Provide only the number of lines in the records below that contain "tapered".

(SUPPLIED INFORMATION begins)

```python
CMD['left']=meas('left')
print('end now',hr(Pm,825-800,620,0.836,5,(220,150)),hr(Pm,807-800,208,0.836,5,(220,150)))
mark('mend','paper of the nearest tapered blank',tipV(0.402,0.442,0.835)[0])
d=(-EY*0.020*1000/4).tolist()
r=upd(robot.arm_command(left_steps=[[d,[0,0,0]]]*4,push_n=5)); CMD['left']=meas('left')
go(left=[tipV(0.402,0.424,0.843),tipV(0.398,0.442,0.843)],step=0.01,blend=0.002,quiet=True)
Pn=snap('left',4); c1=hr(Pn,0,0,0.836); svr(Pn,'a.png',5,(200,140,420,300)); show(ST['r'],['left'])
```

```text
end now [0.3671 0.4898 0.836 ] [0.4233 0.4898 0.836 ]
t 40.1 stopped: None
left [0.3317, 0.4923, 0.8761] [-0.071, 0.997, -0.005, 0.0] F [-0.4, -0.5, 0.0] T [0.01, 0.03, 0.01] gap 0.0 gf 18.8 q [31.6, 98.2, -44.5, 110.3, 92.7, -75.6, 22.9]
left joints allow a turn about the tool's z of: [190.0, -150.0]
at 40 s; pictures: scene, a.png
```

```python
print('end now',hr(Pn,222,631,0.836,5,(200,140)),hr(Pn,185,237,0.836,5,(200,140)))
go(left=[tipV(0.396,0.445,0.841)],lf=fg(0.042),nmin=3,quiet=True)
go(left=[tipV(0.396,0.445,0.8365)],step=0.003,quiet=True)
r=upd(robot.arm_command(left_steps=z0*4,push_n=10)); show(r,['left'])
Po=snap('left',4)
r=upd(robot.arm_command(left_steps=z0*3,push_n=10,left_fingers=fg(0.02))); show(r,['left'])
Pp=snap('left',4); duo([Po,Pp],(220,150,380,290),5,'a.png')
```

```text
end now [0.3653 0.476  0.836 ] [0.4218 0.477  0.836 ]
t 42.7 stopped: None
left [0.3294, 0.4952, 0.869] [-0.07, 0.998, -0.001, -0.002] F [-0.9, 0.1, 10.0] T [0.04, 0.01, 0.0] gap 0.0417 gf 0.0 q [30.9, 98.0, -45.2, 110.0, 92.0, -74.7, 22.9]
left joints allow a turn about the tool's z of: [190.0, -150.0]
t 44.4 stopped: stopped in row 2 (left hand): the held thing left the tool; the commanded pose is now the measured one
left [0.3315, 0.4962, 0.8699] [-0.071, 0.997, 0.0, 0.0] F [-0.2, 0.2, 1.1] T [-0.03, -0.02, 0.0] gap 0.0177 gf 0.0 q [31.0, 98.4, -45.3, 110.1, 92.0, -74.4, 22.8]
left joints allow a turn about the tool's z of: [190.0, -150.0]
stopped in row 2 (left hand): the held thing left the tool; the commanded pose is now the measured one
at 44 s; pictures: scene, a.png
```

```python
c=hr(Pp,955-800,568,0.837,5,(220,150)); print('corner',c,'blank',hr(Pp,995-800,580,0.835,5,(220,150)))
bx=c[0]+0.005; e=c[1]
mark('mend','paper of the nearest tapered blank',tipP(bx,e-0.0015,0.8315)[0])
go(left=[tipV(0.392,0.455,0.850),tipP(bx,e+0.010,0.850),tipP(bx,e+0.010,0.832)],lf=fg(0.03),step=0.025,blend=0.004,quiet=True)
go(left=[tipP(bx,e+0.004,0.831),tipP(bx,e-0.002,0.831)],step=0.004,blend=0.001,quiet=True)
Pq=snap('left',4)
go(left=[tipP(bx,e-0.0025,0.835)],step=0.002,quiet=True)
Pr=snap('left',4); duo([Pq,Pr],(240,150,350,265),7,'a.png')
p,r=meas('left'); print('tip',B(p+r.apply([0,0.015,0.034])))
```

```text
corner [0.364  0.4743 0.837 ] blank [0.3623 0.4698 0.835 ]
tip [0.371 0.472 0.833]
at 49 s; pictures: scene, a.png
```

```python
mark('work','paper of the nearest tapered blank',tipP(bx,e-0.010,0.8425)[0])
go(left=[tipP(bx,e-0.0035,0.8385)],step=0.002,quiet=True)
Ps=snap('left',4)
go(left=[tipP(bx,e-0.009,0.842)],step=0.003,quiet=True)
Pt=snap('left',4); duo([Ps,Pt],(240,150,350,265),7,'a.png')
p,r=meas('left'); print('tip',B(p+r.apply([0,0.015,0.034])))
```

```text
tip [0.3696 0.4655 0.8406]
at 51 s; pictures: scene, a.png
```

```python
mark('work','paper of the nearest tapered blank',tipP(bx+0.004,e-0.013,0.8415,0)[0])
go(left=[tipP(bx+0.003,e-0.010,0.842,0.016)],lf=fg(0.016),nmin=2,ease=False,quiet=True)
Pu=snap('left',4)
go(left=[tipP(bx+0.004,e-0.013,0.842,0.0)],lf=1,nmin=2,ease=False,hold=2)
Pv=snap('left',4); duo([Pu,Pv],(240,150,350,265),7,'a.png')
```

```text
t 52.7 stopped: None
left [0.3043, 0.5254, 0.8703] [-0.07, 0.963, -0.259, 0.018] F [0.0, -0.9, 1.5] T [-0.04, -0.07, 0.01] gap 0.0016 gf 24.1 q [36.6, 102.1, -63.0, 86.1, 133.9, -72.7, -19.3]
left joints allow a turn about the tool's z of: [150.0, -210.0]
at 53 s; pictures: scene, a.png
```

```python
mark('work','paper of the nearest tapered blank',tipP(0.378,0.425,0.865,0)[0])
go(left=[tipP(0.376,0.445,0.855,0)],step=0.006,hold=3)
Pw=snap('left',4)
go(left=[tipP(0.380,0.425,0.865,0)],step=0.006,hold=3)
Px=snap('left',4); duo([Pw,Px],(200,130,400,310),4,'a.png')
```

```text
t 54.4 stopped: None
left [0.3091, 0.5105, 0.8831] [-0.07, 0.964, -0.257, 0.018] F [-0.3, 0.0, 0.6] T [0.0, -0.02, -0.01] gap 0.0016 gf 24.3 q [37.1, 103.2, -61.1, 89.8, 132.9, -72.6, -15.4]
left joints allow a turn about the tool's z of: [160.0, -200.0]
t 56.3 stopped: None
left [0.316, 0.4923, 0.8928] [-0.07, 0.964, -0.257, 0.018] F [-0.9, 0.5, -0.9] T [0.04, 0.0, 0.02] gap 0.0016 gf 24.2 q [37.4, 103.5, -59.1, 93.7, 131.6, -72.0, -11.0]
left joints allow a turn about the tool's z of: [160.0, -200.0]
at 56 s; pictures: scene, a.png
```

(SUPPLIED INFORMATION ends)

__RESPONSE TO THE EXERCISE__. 5